I smiled politely at my fellow PTA board member. The vice president, to be exact. “Sorry, Claudia, but we got rid of the last Christmas item a week ago.

“It’s barely January!”

It was almost the middle of January, but I wasn’t going to quibble with Claudia. She and I had never seen eye to eye on much of anything, and since none of my New Year’s resolutions mentioned Claudia, I didn’t anticipate that fact changing anytime soon.

“I’ve talked to that Mary Margaret of yours,” she went on, unzipping her coat and revealing hips that had put on more than their fair share of holiday pounds. “Quite the go-getter, isn’t she?”

I made a noncommittal nod. Mary Margaret had called multiple times already, clarifying and questioning.
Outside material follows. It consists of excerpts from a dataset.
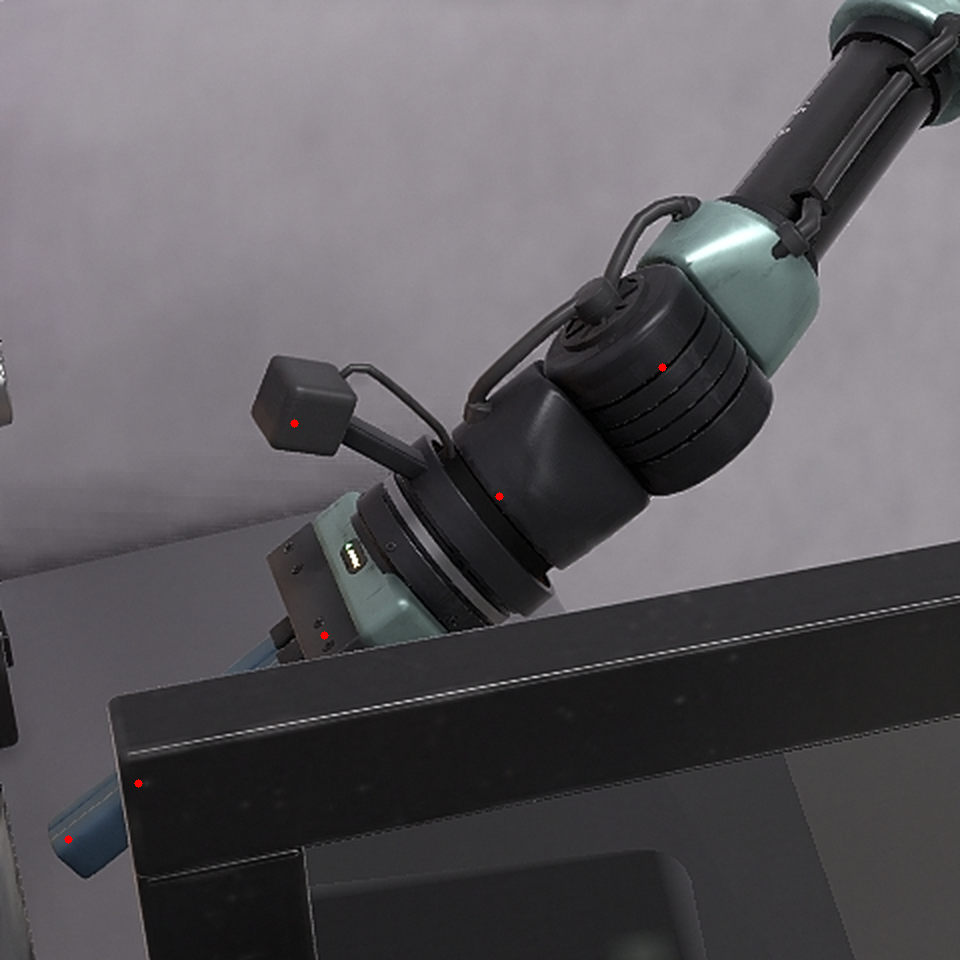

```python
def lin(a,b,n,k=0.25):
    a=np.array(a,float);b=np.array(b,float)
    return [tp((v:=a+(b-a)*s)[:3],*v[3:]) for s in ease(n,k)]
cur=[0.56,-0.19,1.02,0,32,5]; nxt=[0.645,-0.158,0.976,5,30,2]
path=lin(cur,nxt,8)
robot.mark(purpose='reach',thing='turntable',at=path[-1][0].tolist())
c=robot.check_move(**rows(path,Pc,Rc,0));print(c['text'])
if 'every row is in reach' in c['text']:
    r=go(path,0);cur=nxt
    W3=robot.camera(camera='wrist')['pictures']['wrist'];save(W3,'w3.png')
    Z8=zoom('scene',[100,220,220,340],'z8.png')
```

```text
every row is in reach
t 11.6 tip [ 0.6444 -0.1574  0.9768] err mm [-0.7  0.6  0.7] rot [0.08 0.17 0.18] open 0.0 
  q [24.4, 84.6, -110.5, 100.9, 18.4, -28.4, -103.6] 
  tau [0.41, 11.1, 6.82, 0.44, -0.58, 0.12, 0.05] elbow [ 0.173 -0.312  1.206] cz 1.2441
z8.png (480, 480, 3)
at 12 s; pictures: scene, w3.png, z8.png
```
“But it sounds like she’s really charging ahead with these plans. It’s all going perfectly smooth, from what I hear.” Claudia flashed me a full-wattage smile. “It’s almost like you’re not needed at all.” She laughed, tootled a wave, and left.

“Was that Mrs. Wolff?” Paoze asked. Brown-skinned and brown-eyed with impossibly white teeth, Paoze had been born in Laos and moved to the United States with his parents when he was still a young pup. Now he was an English major with the goal of writing his people’s history. The original intent had been to write his family’s history, but somehow the manuscript was expanding to be a Michener-length epic, and I wasn’t sure when he’d be able to stop.

“Yes,” I said, “that was Mrs. Wolff.”

He looked at the snow she’d left on the carpet, and, since his mother had clearly taught him that if you couldn’t say anything nice you shouldn’t say it at all, he kept quiet. Instead, he asked, “Have you chosen a code?”

One of the results of the previous September was my vow to get a store security system. Gus had recommended a local company, and by the middle of October, the electronic system was in place. The installer had gravely walked me through the steps of arming and disarming the system, and who to call if anyone accidentally set it off.

“Here’s the code,” he’d said, handing me a piece of paper with four numbers. “You should change it today. And please, please don’t write the new code into instructions you post by the back door. You wouldn’t believe how many people do that. Sure, it’s easier, but you might as well hand a car thief your car keys.”